The petition also charges violation of the humanitarian rule in the following language:

"* * * Defendant's agents and employees in charge of and operating said locomotive engine saw, or by the exercise of ordinary care on their part could and should have seen, said automobile in a position of peril in time, by the exercise of ordinary care on their part, to have avoided striking it with defendant's said locomotive; nevertheless defendant's said employees negligently and carelessly failed to check the speed of said locomotive or to use the means at hand to avoid striking said automobile as aforesaid, and negligently and carelessly failed to warn plaintiff and the driver of said automobile of the approach of the said train as aforesaid."

The answer is a general denial and a plea of contributory negligence on the part of the driver of the car in failing to exercise proper care and caution for plaintiff's safety. The reply is a general denial, a plea of the immature age of plaintiff, and an allegation that if the driver of the car is chargeable with negligence, the same cannot be charged against plaintiff.
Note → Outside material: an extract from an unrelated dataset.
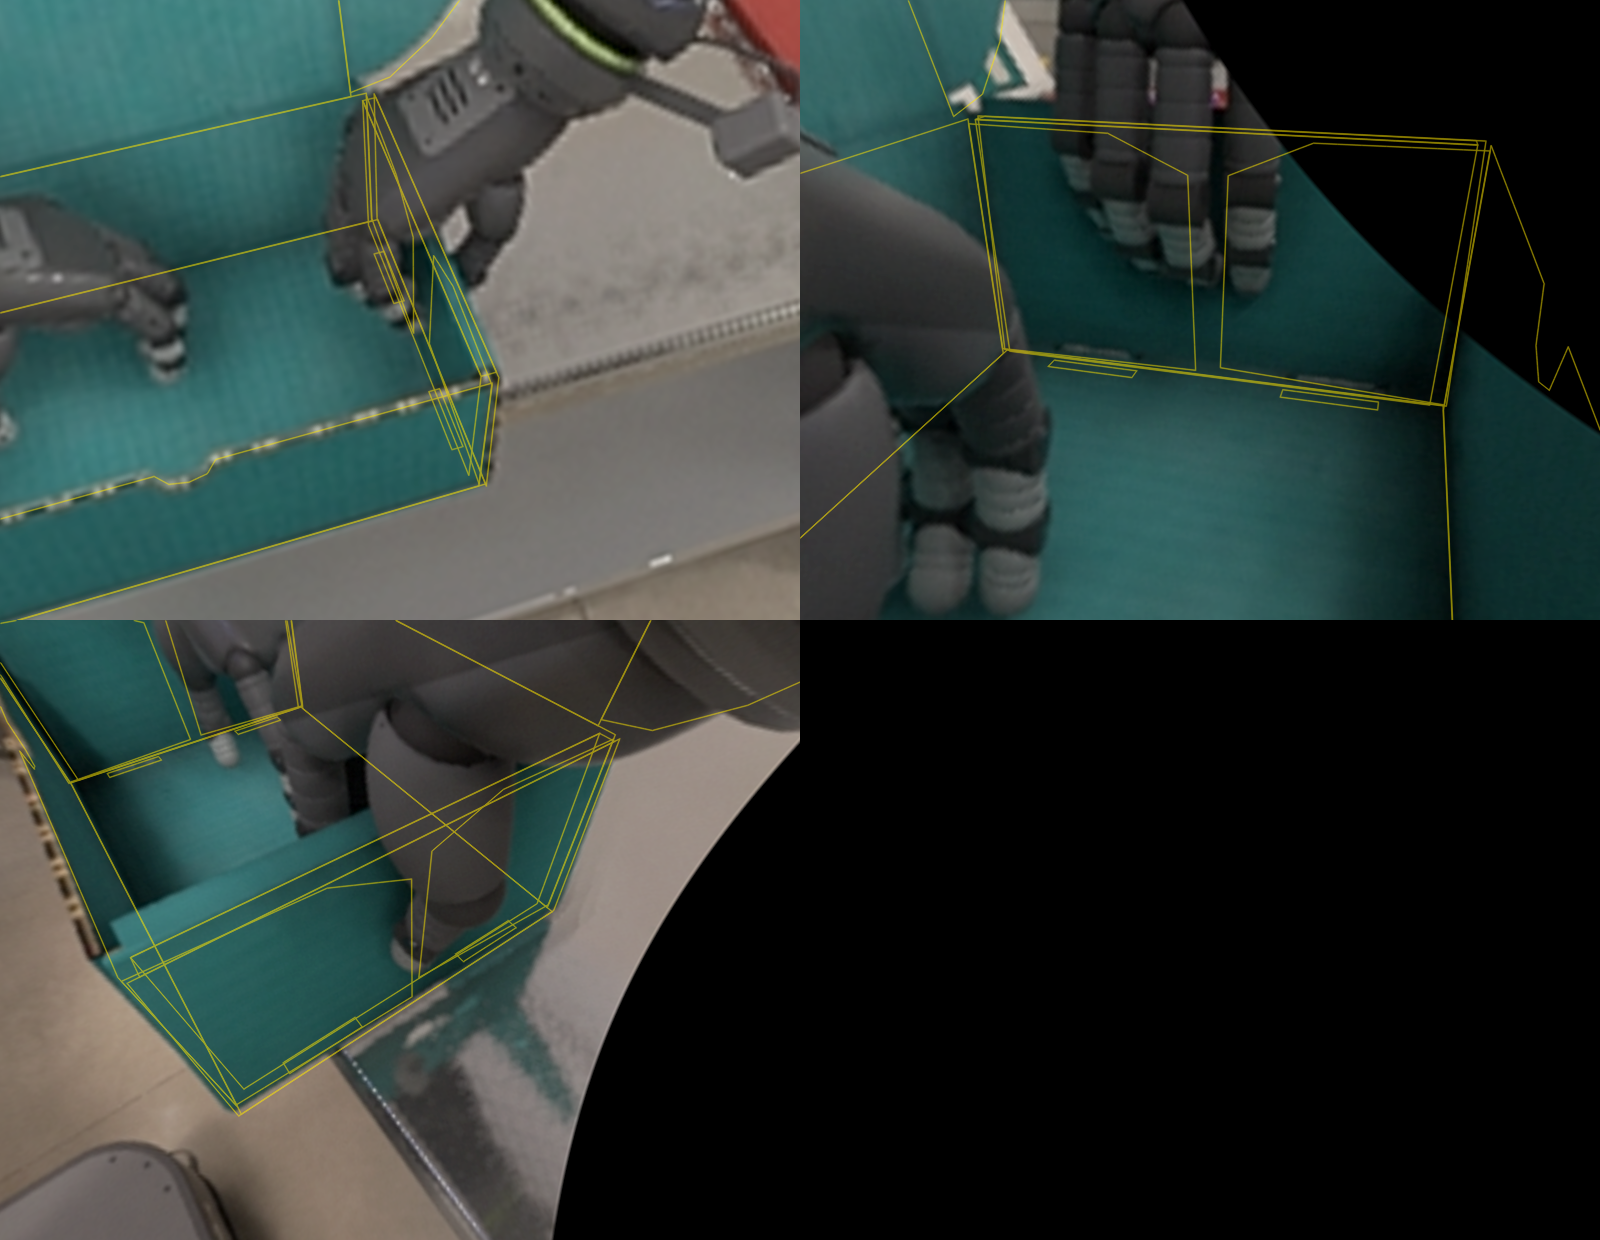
Trial to a jury resulted in a verdict and judgment for plaintiff in the sum of $4,500. Demurrers offered at the close of plaintiff's evidence, and again at the close of all the evidence, were overruled. Motions for new trial and in arrest were unavailing, and defendant appeals.

At the threshold of the case we are confronted with plaintiff's motion to dismiss the appeal for violation of rule 16 of this court, wherein an appellant is required to file "a clear and concise statement of the case, without argument and without reference to issues of law or repetition of testimony of witnesses." It is charged that defendant's statement consists of discussion of the pleadings, instructions, and the setting out of excerpts "of testimony of witnesses from the viewpoint most favorable to defendant; that it omits testimony most favorable to plaintiff; and that the statement is argumentative.
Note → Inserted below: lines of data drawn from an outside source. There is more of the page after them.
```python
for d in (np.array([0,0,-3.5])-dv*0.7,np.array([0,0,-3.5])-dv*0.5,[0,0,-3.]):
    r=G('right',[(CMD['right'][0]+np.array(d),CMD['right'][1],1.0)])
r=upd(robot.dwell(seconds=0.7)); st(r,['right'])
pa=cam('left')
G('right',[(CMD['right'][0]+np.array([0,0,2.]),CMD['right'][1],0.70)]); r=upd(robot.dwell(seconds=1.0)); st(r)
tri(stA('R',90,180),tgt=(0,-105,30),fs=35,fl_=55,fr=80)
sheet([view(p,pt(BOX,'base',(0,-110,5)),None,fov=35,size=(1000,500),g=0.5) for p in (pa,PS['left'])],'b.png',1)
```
The purpose of rule 16, as stated therein, is to enable the court to be informed of the material facts of the case from the statements of appellant and respondent, without being required to glean them from the abstract of the record. While, in a general way, the statement before us may be open to respondent's criticism, the court is able to grasp the salient facts in the case without much difficulty and without recourse to the record While the statement may not come within the strict meaning of the rule, it is not such an infraction thereof as to warrant a dismissal of the appeal. The motion to dismiss is accordingly overruled, and we proceed to a consideration of the appeal on its merits.

The first assignment of error is that the court erred in refusing defendant's instructions in the nature of demurrers to the evidence. It is urged plaintiff did not make a case to go to the jury either under his charge of negligence, or under the humanitarian rule. We shall address ourselves first to the matter of the alleged negligence of defendant in failing to ring the bell or sound a warning in approaching the crossing. The negligence charged consists in the failure to give an alarm either by the ringing of the bell or sounding the whistle, and failure to slacken the speed of the train after the automobile was seen, or by the exercise of ordinary care could have been seen, by the engineer.

On this point the engineer testified that the bell was started ringing at Kirksville, several miles east; but he makes no claim that the whistle was blown at any time after passing the public highway crossing about one mile east of the scene of the accident.

Virgil Salisbury, who was plowing in the field adjoining the scene of the accident, testified that he had turned at the north end of the field and was facing south; that he saw the train approaching from a point about a half mile east at the bridge over Rye creek; that he was watching his grandfather driving toward the crossing. He was positive in his statement that the engine bell was not rung nor the whistle sounded. This is in flat contradiction to the engineer's statement that the bell was ringing. In this condition of the testimony, we cannot say that the question was not for the jury on this point.